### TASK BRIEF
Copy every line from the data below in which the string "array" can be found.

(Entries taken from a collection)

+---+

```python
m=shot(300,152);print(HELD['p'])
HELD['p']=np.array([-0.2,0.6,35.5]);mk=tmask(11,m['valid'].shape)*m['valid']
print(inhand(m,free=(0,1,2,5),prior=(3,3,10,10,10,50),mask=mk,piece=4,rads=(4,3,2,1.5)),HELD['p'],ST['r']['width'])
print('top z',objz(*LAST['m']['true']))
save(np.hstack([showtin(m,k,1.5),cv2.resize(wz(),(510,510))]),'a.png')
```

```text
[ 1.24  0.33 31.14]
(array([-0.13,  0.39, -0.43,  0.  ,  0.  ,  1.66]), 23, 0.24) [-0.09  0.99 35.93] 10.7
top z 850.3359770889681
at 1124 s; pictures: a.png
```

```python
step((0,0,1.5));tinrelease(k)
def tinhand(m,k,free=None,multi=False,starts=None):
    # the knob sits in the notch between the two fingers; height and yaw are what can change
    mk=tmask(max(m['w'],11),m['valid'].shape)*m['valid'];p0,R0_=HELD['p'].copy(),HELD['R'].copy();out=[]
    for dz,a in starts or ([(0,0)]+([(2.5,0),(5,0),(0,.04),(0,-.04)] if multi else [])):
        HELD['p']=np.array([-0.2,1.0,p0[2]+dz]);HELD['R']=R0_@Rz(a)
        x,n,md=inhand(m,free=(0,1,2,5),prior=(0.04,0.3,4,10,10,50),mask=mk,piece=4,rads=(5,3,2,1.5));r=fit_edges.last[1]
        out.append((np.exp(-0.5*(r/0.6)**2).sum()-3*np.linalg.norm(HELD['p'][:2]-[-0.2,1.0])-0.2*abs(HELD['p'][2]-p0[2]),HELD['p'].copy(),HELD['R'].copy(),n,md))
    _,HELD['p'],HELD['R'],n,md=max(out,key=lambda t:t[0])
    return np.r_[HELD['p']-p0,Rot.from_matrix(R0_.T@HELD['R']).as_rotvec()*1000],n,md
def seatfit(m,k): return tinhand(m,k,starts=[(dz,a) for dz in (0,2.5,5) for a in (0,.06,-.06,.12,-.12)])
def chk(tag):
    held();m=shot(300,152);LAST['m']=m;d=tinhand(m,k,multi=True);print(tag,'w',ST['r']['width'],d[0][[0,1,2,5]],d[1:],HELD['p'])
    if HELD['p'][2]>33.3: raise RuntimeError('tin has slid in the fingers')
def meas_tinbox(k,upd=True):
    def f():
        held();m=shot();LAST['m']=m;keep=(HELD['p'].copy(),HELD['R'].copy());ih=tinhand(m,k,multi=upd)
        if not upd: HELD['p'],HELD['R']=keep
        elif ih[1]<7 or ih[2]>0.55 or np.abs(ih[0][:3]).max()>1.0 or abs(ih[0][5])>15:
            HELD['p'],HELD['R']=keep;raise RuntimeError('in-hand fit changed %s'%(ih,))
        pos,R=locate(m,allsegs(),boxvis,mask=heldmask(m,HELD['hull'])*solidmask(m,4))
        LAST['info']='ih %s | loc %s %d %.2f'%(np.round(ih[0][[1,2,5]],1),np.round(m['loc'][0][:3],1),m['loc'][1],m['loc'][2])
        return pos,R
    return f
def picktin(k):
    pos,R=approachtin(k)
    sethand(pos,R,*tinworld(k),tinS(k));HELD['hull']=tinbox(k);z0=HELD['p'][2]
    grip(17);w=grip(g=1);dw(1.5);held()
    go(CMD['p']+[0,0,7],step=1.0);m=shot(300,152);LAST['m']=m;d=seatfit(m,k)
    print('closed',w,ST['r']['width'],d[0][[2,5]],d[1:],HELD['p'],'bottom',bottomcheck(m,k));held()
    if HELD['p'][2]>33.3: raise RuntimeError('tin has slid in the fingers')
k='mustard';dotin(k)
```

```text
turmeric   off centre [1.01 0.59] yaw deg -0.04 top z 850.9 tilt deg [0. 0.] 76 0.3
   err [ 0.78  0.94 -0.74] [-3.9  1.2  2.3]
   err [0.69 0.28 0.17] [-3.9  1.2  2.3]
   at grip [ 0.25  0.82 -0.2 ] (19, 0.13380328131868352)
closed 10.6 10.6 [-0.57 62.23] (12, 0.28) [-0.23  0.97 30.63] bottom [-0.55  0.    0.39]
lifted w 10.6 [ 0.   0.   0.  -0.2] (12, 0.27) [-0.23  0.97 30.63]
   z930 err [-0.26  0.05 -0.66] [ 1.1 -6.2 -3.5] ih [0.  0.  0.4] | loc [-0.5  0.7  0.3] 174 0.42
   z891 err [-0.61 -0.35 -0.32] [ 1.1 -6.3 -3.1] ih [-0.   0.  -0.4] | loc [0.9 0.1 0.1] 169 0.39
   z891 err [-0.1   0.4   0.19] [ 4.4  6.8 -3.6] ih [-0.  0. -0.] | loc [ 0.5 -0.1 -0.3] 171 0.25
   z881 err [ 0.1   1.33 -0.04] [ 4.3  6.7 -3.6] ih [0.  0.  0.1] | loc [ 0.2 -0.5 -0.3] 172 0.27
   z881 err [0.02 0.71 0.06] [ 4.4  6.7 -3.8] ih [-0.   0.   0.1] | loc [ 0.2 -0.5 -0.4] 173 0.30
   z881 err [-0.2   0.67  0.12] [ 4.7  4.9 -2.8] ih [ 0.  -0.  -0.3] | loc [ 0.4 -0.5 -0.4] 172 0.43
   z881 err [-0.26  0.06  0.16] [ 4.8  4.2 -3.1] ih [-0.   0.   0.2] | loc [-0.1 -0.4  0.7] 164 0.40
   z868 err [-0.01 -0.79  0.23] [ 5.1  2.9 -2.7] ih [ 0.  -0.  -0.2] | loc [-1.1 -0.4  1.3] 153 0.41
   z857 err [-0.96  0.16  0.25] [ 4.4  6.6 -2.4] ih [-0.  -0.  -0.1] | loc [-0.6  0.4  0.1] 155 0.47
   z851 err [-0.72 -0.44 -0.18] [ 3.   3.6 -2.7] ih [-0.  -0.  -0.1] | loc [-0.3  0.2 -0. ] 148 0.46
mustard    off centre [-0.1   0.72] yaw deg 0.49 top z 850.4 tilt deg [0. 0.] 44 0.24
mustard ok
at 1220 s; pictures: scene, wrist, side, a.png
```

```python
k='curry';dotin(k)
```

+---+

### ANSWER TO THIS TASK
HELD['p']=np.array([-0.2,0.6,35.5]);mk=tmask(11,m['valid'].shape)*m['valid']
(array([-0.13,  0.39, -0.43,  0.  ,  0.  ,  1.66]), 23, 0.24) [-0.09  0.99 35.93] 10.7
        HELD['p']=np.array([-0.2,1.0,p0[2]+dz]);HELD['R']=R0_@Rz(a)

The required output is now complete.